War won’t end until individuals stop being at war with themselves. As above, so below. To quote A.S. Neill, author of Summerhill: A Radical Approach to Child Rearing, “All hate is self-hate.” This rings doubly true for me when I remember that all of us are expressions of the same consciousness, or what Jung calls “a psychic life which embraces us all.” He says, “In each of us there is at least one voice which seconds [that of our supposed enemy].” We’re all, if you will, just fingers and toes on the same body of the same Cosmic Christ. In fighting with others, we’re fighting with the parts of ourselves that we’ve denied and split off from and relegated to the deepest shadows of our psyches. We condemn others on the pretense that by doing so, those people will eventually shape up and act right—that is, act how we want them to act. That’s why we have prisons, right, and various other forms of punishment? We’re hoping to liberate the bad actors from their own bad behavior. Rehabilitate them. But according to Carl Jung, “Condemnation does not liberate, it oppresses. I am the oppressor of the person I condemn, not his friend and fellow-sufferer.” He isn’t saying that we “must never pass judgment in the cases of persons whom we desire to help and improve. But if [we] wish to help a human being [we] must be able to accept him as he is. And [we] can do this in reality only when [we have] already seen and accepted [ourselves] as [we are]… We cannot change anything unless we accept it.” Another Carl—Carl Rogers—would eventually say the same thing in his book On Becoming a Person: “When I accept myself as I am, then I change.”

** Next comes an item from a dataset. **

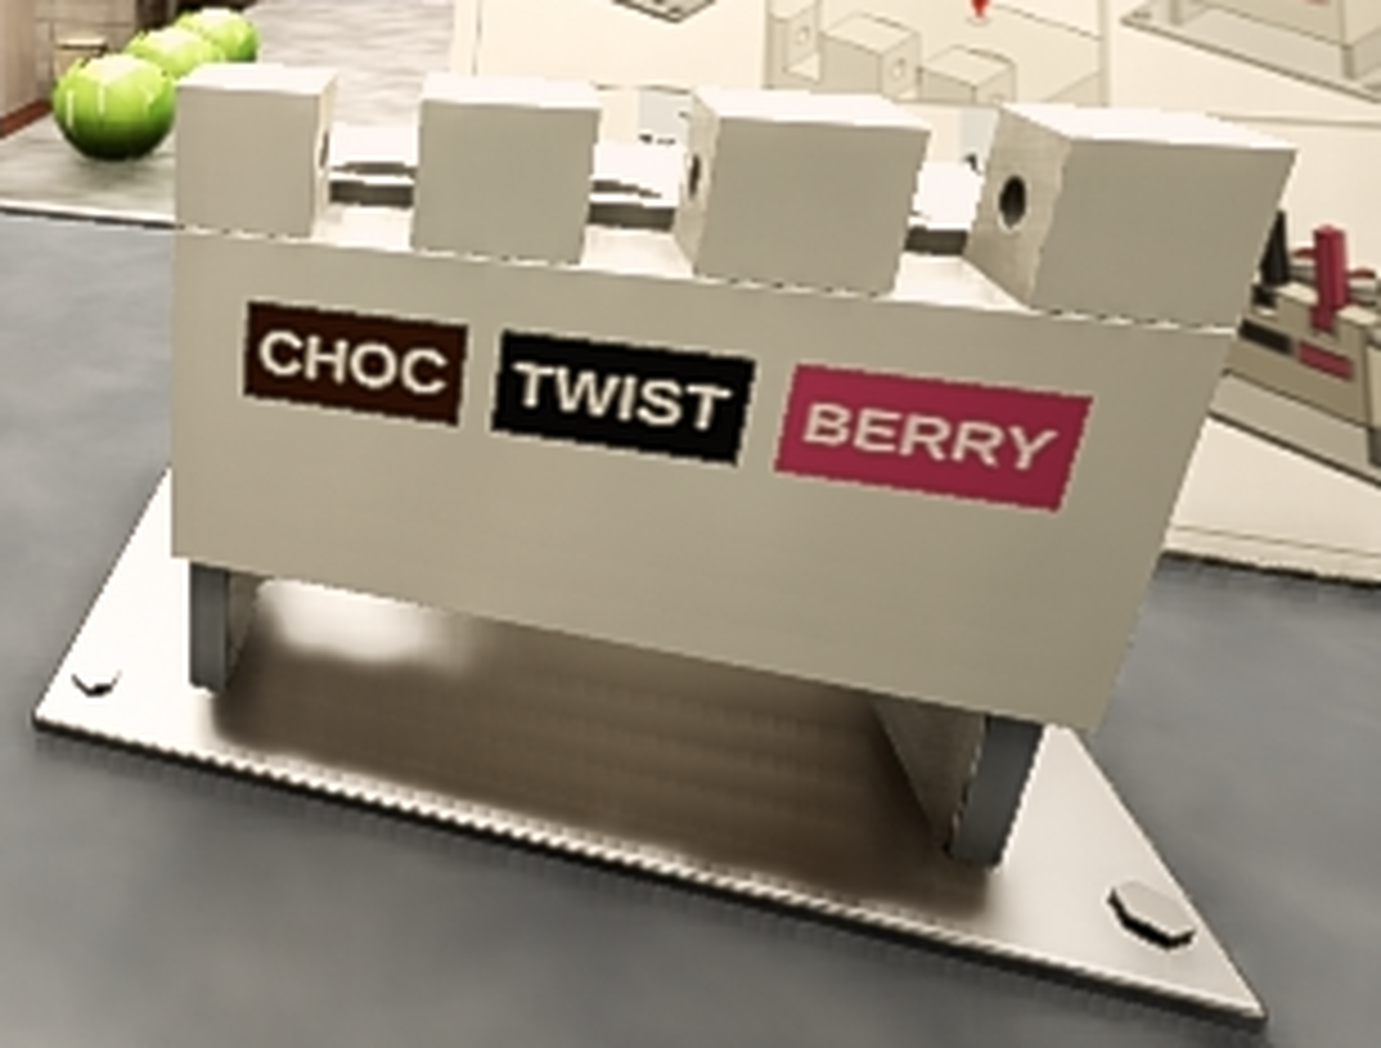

That feels like a good stopping place. Before signing off, I’ll leave you with a few quotes from the book that I wasn’t able to work in, but that deserve to be read. “You can exert no influence if you are not susceptible to influence.” “Ideas spring from a source that is not contained within one man's personal life. We do not create them; they create us.” “Knowledge rests not upon truth alone, but upon error also.” And lastly, “It is from need and distress that new forms of life take their rise, and not from mere wishes or from the requirements of our ideals.”

I wish you all the best in the practice—the process—of becoming yourself more and more, of living your life as truly as Christ lived his. To quote Jung one last time, “The art of life is the most distinguished and rarest of all the arts.”